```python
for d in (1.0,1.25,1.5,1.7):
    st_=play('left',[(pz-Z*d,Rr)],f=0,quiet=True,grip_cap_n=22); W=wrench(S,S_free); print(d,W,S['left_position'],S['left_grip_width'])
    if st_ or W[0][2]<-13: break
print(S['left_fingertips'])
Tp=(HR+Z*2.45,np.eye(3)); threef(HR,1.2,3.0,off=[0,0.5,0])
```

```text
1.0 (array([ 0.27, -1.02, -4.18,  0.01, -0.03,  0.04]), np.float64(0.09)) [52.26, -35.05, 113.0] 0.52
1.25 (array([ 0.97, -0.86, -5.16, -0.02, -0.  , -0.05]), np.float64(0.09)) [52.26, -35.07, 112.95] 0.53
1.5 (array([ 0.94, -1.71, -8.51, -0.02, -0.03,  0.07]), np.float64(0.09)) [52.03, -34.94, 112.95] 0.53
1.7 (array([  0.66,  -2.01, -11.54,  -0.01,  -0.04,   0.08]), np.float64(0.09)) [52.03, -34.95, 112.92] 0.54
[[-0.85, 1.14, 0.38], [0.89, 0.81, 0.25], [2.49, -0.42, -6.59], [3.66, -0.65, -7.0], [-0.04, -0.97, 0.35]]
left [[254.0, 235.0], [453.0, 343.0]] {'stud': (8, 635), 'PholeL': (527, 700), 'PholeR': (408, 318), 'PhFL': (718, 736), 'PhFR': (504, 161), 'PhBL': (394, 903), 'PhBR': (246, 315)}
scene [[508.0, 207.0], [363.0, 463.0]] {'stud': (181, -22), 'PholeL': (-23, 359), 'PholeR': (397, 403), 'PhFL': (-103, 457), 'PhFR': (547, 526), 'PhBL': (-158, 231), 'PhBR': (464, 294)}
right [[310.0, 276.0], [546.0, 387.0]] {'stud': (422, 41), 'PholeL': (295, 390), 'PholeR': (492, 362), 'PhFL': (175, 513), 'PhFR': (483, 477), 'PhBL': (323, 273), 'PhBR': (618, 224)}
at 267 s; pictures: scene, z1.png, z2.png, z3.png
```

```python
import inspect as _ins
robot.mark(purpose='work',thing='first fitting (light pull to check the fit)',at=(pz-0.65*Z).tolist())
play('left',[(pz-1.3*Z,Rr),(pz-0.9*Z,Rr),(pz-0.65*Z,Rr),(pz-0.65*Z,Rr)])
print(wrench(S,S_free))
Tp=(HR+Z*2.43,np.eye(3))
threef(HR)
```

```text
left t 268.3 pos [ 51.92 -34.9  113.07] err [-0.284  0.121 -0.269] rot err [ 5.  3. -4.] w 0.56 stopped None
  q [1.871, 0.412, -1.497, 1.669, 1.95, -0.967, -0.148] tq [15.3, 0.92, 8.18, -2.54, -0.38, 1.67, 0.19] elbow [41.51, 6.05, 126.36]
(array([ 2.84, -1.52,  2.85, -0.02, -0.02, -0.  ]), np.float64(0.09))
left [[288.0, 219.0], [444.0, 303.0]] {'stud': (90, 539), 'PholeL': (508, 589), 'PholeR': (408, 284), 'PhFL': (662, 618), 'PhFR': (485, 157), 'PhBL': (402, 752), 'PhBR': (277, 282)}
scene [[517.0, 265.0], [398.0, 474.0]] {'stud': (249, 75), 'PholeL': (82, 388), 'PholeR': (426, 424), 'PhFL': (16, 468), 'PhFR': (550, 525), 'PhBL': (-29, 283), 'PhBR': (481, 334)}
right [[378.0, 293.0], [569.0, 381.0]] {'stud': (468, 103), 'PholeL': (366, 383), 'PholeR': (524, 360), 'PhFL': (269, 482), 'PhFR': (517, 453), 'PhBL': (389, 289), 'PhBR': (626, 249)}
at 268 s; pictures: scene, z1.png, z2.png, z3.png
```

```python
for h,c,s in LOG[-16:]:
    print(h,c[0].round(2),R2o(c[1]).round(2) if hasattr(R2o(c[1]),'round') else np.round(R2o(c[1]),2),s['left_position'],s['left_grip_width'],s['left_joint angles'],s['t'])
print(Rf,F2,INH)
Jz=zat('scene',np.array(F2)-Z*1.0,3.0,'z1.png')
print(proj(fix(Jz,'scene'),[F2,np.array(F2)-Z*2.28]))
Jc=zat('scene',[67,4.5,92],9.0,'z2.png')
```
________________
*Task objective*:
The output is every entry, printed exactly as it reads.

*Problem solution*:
```python
for d in (1.0,1.25,1.5,1.7):
    st_=play('left',[(pz-Z*d,Rr)],f=0,quiet=True,grip_cap_n=22); W=wrench(S,S_free); print(d,W,S['left_position'],S['left_grip_width'])
    if st_ or W[0][2]<-13: break
print(S['left_fingertips'])
Tp=(HR+Z*2.45,np.eye(3)); threef(HR,1.2,3.0,off=[0,0.5,0])
```

```text
1.0 (array([ 0.27, -1.02, -4.18,  0.01, -0.03,  0.04]), np.float64(0.09)) [52.26, -35.05, 113.0] 0.52
1.25 (array([ 0.97, -0.86, -5.16, -0.02, -0.  , -0.05]), np.float64(0.09)) [52.26, -35.07, 112.95] 0.53
1.5 (array([ 0.94, -1.71, -8.51, -0.02, -0.03,  0.07]), np.float64(0.09)) [52.03, -34.94, 112.95] 0.53
1.7 (array([  0.66,  -2.01, -11.54,  -0.01,  -0.04,   0.08]), np.float64(0.09)) [52.03, -34.95, 112.92] 0.54
[[-0.85, 1.14, 0.38], [0.89, 0.81, 0.25], [2.49, -0.42, -6.59], [3.66, -0.65, -7.0], [-0.04, -0.97, 0.35]]
left [[254.0, 235.0], [453.0, 343.0]] {'stud': (8, 635), 'PholeL': (527, 700), 'PholeR': (408, 318), 'PhFL': (718, 736), 'PhFR': (504, 161), 'PhBL': (394, 903), 'PhBR': (246, 315)}
scene [[508.0, 207.0], [363.0, 463.0]] {'stud': (181, -22), 'PholeL': (-23, 359), 'PholeR': (397, 403), 'PhFL': (-103, 457), 'PhFR': (547, 526), 'PhBL': (-158, 231), 'PhBR': (464, 294)}
right [[310.0, 276.0], [546.0, 387.0]] {'stud': (422, 41), 'PholeL': (295, 390), 'PholeR': (492, 362), 'PhFL': (175, 513), 'PhFR': (483, 477), 'PhBL': (323, 273), 'PhBR': (618, 224)}
at 267 s; pictures: scene, z1.png, z2.png, z3.png
```

```python
import inspect as _ins
robot.mark(purpose='work',thing='first fitting (light pull to check the fit)',at=(pz-0.65*Z).tolist())
play('left',[(pz-1.3*Z,Rr),(pz-0.9*Z,Rr),(pz-0.65*Z,Rr),(pz-0.65*Z,Rr)])
print(wrench(S,S_free))
Tp=(HR+Z*2.43,np.eye(3))
threef(HR)
```

```text
left t 268.3 pos [ 51.92 -34.9  113.07] err [-0.284  0.121 -0.269] rot err [ 5.  3. -4.] w 0.56 stopped None
  q [1.871, 0.412, -1.497, 1.669, 1.95, -0.967, -0.148] tq [15.3, 0.92, 8.18, -2.54, -0.38, 1.67, 0.19] elbow [41.51, 6.05, 126.36]
(array([ 2.84, -1.52,  2.85, -0.02, -0.02, -0.  ]), np.float64(0.09))
left [[288.0, 219.0], [444.0, 303.0]] {'stud': (90, 539), 'PholeL': (508, 589), 'PholeR': (408, 284), 'PhFL': (662, 618), 'PhFR': (485, 157), 'PhBL': (402, 752), 'PhBR': (277, 282)}
scene [[517.0, 265.0], [398.0, 474.0]] {'stud': (249, 75), 'PholeL': (82, 388), 'PholeR': (426, 424), 'PhFL': (16, 468), 'PhFR': (550, 525), 'PhBL': (-29, 283), 'PhBR': (481, 334)}
right [[378.0, 293.0], [569.0, 381.0]] {'stud': (468, 103), 'PholeL': (366, 383), 'PholeR': (524, 360), 'PhFL': (269, 482), 'PhFR': (517, 453), 'PhBL': (389, 289), 'PhBR': (626, 249)}
at 268 s; pictures: scene, z1.png, z2.png, z3.png
```

```python
for h,c,s in LOG[-16:]:
    print(h,c[0].round(2),R2o(c[1]).round(2) if hasattr(R2o(c[1]),'round') else np.round(R2o(c[1]),2),s['left_position'],s['left_grip_width'],s['left_joint angles'],s['t'])
print(Rf,F2,INH)
Jz=zat('scene',np.array(F2)-Z*1.0,3.0,'z1.png')
print(proj(fix(Jz,'scene'),[F2,np.array(F2)-Z*2.28]))
Jc=zat('scene',[67,4.5,92],9.0,'z2.png')
```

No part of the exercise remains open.